The GPS in my car is first rate.  Data input is verbal and flawless.  It tells speed, direction, and continuously adjusts recommendations based on my progress and traffic impediments.  It even throws in alerts about the weather.  In other words, the GPS not only stores data, it tells me what to do with it, and is constantly updated by events far beyond my windshield, which I have not yet considered. Someday soon, that GPS will actually drive my car.

A health computational system should have, at a minimum, the functionality of that GPS.  Easy data entry and access. Flawless expanding storage.  Clear output.  Actionable recommendations and observations, based not only on the patient, but on the science of medicine.  An EMR should be updated continuously by clinical information such as labs, vital signs and tests, as well as the most recent scientific discoveries, even if they are made halfway around the world, delivering at the bedside the vast resources of big data.  Help me care for the patient by complementing my work.

As the practice of medicine becomes logarithmically more complex with the expanding potential of genomic or personalized medicine, advanced information technology will be vital.  No doctor will be able to assimilate an individual patient’s genome and thousands of actionable variables into a differential diagnosis or comprehensive treatment.  The key will be real-time EMR support.
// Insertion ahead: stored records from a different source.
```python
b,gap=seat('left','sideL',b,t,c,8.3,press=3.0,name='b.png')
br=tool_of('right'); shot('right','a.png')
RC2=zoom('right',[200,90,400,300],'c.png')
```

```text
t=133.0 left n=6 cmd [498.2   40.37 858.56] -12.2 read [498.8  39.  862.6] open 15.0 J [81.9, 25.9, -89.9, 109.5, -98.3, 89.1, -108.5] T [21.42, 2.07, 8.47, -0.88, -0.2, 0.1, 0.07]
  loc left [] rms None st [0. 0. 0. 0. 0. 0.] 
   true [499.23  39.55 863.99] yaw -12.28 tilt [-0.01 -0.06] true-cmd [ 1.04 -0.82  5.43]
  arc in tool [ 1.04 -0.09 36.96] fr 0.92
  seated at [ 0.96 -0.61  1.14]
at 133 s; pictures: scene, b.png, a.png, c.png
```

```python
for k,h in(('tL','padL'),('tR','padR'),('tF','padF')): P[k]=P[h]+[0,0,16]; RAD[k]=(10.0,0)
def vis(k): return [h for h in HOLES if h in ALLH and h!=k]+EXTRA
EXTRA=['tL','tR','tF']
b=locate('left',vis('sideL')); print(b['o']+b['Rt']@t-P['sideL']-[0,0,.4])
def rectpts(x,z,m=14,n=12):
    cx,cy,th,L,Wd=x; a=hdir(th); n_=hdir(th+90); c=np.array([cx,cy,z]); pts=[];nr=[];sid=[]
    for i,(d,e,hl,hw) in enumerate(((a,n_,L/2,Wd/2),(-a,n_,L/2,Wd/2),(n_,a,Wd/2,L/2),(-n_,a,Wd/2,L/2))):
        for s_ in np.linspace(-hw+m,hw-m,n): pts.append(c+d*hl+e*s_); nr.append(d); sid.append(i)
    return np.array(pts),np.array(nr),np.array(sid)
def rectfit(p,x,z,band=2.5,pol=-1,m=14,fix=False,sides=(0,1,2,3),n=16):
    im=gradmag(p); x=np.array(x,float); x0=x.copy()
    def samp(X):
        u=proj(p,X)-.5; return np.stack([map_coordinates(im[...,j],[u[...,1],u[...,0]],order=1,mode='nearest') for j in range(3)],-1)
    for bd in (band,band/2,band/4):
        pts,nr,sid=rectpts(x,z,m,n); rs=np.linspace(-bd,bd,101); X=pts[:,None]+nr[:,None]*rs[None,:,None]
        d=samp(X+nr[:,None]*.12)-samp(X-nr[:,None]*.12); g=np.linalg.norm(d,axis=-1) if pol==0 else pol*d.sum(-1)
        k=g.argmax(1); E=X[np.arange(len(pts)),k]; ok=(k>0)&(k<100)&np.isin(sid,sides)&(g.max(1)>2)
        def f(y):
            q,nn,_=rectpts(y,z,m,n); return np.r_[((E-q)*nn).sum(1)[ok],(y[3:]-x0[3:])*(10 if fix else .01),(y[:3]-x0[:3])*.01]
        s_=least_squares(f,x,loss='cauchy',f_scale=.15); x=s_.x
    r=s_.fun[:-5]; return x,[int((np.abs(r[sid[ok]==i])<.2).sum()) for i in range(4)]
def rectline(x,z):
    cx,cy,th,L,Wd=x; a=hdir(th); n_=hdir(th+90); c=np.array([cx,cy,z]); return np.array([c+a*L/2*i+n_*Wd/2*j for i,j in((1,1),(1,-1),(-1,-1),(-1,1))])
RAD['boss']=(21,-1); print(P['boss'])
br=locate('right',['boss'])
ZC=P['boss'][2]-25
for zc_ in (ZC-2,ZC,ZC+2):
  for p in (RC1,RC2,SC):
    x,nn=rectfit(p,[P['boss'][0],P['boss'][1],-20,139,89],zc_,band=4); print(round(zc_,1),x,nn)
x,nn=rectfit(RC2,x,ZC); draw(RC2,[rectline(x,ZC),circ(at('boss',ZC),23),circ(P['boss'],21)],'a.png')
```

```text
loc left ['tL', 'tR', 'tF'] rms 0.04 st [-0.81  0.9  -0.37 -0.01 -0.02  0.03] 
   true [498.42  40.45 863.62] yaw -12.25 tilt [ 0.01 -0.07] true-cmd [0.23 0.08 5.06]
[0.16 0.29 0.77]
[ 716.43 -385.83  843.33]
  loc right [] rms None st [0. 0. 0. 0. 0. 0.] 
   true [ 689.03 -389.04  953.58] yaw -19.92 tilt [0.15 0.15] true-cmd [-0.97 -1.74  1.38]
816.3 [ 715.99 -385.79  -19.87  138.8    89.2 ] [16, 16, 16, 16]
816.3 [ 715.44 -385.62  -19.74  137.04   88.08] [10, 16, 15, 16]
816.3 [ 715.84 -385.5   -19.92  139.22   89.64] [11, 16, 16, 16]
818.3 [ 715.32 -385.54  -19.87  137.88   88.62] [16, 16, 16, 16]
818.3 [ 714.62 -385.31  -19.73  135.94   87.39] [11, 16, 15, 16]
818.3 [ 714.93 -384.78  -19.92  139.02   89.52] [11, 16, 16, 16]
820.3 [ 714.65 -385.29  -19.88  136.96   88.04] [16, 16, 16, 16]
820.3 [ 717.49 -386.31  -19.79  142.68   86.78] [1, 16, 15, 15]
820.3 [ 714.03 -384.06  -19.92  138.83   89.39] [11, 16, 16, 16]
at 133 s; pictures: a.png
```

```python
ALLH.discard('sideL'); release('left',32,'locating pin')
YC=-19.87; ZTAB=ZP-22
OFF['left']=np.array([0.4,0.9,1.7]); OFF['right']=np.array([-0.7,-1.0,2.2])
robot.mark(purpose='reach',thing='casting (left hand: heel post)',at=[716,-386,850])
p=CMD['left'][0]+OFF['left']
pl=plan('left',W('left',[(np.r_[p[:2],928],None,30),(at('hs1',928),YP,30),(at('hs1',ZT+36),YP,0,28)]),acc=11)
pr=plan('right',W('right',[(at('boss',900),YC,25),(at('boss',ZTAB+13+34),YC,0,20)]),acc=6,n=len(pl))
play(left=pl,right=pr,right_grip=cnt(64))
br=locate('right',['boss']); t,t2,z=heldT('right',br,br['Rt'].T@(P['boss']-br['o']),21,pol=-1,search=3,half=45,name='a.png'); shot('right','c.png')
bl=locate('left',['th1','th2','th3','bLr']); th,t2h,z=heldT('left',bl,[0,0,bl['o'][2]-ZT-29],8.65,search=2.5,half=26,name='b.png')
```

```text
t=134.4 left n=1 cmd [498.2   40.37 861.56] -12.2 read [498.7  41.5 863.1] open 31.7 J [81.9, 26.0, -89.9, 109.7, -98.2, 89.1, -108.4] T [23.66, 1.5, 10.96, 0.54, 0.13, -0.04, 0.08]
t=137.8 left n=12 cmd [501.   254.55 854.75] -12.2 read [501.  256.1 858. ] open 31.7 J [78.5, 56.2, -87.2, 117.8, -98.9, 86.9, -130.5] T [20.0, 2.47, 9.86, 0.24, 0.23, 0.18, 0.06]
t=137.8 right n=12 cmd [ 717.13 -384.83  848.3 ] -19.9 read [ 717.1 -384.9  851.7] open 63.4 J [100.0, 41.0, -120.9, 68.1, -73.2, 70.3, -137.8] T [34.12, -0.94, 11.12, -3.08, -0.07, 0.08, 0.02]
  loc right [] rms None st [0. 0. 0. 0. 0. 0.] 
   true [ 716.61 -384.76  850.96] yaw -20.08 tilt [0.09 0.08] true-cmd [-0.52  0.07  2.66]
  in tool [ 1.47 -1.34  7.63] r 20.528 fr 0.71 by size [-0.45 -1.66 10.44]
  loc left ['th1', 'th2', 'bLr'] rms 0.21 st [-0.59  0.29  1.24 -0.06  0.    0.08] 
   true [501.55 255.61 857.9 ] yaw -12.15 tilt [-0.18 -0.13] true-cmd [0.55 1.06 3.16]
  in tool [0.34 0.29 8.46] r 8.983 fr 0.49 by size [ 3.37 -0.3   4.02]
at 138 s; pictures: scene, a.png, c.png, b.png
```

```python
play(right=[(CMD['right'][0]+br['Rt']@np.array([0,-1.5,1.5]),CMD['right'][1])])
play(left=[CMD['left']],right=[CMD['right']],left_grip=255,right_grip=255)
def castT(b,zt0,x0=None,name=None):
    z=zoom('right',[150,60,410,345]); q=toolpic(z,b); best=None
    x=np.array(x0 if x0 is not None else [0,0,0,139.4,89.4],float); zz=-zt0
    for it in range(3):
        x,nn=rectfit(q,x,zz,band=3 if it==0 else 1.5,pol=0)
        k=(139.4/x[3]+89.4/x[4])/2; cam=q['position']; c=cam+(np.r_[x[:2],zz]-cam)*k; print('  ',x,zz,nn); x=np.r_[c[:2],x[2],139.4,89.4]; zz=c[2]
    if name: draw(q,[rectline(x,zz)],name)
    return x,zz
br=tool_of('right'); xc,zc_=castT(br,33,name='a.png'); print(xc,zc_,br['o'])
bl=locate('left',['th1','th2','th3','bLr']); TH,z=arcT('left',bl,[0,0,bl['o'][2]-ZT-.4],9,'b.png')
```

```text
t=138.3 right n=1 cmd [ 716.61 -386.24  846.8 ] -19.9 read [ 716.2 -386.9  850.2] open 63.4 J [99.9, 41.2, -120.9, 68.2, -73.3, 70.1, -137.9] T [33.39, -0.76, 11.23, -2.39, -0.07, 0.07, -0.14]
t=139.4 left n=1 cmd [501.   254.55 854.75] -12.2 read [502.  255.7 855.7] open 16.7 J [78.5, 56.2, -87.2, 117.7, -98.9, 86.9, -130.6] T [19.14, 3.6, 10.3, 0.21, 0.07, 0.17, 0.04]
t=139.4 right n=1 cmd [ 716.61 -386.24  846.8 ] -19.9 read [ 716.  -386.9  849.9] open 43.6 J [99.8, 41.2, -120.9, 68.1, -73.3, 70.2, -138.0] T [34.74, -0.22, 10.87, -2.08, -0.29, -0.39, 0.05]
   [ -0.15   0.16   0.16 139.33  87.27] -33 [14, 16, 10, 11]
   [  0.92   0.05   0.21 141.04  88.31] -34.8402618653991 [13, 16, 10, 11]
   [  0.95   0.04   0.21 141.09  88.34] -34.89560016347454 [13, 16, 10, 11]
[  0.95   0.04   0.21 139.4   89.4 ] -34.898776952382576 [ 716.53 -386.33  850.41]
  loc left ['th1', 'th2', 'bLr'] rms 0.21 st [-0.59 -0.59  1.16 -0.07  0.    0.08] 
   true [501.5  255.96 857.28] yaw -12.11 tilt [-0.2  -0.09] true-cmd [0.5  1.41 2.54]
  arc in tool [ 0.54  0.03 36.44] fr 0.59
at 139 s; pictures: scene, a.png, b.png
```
To date no one has taken the potential or complexity of EMRs seriously.  The assumption is that these systems can be built by cottage industries, with the result that there are hundreds of rudimentary programs, all grossly inadequate. The average GPS is far more functional.

This slowly expanding area of IT research is called translational bioinformatics, but there have been relatively few dollars invested by the NIH in the basic science.  Data input remains primitive.  We have no backbone on which to create a national network to maintain and track individual records.  There is no integration with decision making software or connection to research troves.  Medicine relies on the doctor to connect the myriad dots, even as he or she is up at midnight, typing elementary progress notes into elementary office systems.

Doctors need and desire help in taking care of their patients, but instead they have a tool designed for secretaries and insurance auditors.  We must readdress the goals of clinical IT to improve, empower and give medical care. The future of our patients and the future of health, depend on it.  No amount of frustration and burned out physicians will force patient lives into slots built for dollars.

James C. Salwitz is an oncologist who blogs at Sunrise Rounds.